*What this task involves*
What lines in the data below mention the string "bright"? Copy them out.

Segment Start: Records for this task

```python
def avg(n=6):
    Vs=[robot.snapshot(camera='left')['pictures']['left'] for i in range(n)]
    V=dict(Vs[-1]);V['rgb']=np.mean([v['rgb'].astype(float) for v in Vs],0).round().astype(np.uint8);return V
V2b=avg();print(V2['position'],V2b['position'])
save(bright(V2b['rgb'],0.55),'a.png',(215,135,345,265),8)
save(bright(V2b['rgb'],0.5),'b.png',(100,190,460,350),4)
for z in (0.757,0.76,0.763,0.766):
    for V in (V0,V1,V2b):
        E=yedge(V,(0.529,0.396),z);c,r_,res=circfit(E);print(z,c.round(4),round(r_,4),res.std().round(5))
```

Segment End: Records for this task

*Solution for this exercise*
save(bright(V2b['rgb'],0.55),'a.png',(215,135,345,265),8)
save(bright(V2b['rgb'],0.5),'b.png',(100,190,460,350),4)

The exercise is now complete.